The relative bandwidth $W_R$ for even (a) and odd (b) $N$ at $\beta =30$. In both cases, the dashed lines shown as a guide from top to bottom correspond to $U/t=0.5,1.0,2.0,3.0,5.0,7.0,9.0,11.0,13.0,15.0,17.0,19.0$, respectively. The crossover lines with $U/t\approx 2$ (marked red) separating the weak and strong interaction regions are nearly $N$ independent. (a) For even $N$, $W_R$ decreases with $N$ in the weak interaction region, while it increases in the strong interaction region. (b) For odd $N$, the behavior for weak interactions is similar to (a).
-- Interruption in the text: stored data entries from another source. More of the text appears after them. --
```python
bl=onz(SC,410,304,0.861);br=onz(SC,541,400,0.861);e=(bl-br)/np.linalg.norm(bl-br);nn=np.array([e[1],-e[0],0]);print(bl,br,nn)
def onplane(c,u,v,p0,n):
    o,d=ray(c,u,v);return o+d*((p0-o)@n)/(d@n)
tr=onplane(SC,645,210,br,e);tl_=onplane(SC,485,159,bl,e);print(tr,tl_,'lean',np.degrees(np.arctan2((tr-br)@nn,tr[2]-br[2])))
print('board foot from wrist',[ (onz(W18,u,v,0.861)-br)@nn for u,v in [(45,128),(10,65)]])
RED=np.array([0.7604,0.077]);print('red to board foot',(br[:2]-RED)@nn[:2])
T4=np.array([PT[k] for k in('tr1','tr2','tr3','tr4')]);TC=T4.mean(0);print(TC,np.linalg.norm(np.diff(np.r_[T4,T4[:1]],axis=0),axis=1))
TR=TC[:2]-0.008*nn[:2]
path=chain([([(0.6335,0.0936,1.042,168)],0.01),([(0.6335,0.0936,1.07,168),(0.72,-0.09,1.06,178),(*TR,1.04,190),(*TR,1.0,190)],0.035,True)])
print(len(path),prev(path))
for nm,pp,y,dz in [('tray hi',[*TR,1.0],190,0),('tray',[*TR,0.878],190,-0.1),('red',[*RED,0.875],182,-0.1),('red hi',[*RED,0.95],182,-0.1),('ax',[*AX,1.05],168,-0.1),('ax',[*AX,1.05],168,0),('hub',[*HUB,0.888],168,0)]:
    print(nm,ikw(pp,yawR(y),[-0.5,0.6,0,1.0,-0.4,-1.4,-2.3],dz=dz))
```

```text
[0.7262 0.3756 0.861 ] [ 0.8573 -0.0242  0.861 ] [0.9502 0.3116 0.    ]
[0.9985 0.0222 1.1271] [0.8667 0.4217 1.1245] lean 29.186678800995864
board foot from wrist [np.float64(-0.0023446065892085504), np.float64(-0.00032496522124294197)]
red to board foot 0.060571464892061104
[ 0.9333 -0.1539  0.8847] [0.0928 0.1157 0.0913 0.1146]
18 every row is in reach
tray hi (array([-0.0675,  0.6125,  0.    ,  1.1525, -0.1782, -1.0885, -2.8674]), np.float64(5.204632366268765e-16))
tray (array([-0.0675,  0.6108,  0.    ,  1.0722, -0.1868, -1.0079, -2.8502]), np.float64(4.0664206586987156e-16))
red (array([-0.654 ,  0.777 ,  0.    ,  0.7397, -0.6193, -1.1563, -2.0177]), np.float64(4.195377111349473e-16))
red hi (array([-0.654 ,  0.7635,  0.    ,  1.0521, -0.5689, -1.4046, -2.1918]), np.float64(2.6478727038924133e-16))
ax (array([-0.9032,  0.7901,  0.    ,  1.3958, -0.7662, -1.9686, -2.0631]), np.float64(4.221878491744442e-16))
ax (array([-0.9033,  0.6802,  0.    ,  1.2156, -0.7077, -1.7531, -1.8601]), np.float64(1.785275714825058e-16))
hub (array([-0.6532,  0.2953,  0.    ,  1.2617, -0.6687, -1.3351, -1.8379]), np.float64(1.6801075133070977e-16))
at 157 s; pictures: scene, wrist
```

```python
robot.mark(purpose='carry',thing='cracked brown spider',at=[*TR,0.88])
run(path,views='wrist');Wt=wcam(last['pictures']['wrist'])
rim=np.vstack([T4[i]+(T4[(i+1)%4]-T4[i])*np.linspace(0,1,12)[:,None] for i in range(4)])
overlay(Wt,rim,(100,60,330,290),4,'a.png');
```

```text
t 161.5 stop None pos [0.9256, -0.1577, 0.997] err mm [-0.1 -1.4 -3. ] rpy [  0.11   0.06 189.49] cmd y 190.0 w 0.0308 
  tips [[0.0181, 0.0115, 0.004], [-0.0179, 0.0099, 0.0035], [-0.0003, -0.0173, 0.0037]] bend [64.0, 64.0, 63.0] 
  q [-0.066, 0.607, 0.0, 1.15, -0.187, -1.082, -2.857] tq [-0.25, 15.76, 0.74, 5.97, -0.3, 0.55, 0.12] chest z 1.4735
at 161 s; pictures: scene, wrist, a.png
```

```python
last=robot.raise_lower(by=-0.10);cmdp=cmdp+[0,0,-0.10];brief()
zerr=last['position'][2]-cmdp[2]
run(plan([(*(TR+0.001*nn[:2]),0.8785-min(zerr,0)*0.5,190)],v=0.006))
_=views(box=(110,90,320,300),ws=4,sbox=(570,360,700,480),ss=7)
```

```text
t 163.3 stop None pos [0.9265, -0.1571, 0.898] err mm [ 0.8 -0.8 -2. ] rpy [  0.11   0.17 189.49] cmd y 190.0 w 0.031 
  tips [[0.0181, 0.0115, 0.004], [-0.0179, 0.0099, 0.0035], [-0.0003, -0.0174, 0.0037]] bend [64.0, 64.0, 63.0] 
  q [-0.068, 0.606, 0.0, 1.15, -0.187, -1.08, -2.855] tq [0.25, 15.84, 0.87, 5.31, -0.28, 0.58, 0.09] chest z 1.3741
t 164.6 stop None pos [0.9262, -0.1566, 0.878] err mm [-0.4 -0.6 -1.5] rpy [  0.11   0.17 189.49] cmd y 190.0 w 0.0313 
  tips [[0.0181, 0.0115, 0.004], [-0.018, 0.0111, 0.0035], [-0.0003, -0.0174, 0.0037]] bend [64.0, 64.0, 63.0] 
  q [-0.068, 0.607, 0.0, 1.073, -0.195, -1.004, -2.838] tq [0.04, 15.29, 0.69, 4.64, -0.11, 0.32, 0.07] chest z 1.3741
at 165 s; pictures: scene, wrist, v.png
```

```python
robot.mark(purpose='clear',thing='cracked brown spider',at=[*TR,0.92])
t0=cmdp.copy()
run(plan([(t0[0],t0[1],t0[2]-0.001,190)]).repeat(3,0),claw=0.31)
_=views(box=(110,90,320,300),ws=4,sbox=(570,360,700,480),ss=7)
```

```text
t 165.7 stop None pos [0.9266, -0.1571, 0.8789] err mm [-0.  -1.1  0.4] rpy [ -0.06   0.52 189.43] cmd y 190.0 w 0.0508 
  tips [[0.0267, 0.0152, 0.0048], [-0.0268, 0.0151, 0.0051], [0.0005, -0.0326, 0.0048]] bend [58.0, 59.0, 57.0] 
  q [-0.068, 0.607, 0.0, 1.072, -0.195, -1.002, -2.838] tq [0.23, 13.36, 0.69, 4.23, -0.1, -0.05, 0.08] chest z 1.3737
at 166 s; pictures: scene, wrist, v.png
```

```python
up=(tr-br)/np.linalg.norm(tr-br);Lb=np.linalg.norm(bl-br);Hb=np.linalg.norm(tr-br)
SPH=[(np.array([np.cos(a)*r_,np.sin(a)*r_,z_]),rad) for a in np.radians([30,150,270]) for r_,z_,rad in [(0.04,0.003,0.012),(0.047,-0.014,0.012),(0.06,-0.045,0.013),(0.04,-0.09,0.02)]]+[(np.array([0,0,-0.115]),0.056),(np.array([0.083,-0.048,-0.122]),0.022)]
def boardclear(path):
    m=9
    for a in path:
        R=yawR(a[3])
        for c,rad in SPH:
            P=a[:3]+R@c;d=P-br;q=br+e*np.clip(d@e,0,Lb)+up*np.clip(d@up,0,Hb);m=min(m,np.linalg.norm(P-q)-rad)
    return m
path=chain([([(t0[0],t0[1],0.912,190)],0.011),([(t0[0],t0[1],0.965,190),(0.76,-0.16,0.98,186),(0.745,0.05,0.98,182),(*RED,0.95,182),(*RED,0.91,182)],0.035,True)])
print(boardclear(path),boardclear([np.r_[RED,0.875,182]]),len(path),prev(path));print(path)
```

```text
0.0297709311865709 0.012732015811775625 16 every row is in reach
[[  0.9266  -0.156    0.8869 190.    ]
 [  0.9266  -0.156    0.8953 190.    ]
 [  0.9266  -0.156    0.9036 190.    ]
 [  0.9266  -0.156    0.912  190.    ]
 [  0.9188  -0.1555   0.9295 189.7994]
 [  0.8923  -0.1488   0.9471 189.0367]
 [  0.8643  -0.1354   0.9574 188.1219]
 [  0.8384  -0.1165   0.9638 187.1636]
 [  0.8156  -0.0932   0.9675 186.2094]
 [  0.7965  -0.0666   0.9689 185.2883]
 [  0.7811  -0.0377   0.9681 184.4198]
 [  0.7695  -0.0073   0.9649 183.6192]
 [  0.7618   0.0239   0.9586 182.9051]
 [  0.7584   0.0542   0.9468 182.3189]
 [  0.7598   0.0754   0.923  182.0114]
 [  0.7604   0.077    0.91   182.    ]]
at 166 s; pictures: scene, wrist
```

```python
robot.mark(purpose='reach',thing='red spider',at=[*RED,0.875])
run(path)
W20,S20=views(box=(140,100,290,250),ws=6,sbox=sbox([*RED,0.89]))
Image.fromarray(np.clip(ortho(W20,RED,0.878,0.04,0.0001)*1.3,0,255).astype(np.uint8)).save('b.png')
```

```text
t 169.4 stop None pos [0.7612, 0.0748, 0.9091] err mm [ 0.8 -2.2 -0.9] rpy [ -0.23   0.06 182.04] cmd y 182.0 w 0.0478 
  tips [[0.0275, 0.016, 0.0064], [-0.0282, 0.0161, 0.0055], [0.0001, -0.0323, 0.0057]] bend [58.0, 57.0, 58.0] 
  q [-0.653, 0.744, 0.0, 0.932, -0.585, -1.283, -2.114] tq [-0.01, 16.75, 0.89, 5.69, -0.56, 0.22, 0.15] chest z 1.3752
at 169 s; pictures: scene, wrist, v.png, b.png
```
However, in the strong interaction regime, $W_R$ is nonmonotonic, first decreasing and then increasing with $N$.

Figure 2

Momentum distribution $n(k)$ in the strong interaction region for even (a) and odd (b) values of $N$. Parameter values are $U/t=15$ and $\beta =30$. All curves cross at $n(k_f=\pi /2)=1/2$. (a) For even $N$’s, $n(k)$ is driven towards the weak interaction distribution limit as $N$ increases. (b) For odd $N$’s, $n(k)$ exhibits nonmonotonic behavior as $N$ increases, which is consistent with that of the $W_R$ shown in Fig. 1.

Figure 3

The $N$ dependence of $S(Q=\pi )$ at $\beta =30$. (a) At $U/t=15$ (strong interaction), $S(\pi )$ for $N=2m-1$ and $2m$ are close, and the latter is slightly larger. As $N$ increases, $S(\pi )$ drops rapidly showing the suppression of AFM correlations. (b) Similar to $W_R$, $S(\pi )$ exhibits opposite $N$ dependence in the weak and strong interaction regions. The crossover occurs around $U/t\approx 2$, consistent with $W_R$ shown in Fig. 1.

Figure 4

(a) The $T-U$ relations during the adiabatic process with a fixed specific entropy $\mathcal{S}/k_B=0.3$. As $U$ increases to the strong interaction region, the isoentropy curves with even and odd $N$’s behave differently, and they merge together from opposite directions in the large-$N$ limit. (b) The dimer correlation length ${\xi }_d$ vs the specific entropy $\mathcal{S}$. The correlation length increases with $N$ in general. The odd-$N$ systems (red) overall exhibit stronger dimerization instability than the even-$N$ ones (blue). (Inset) The real space correlation function $C_d(i,j)$ is shown for $N=7$ and $N=8$ for comparison at $\mathcal{S}/k_B=0.2$.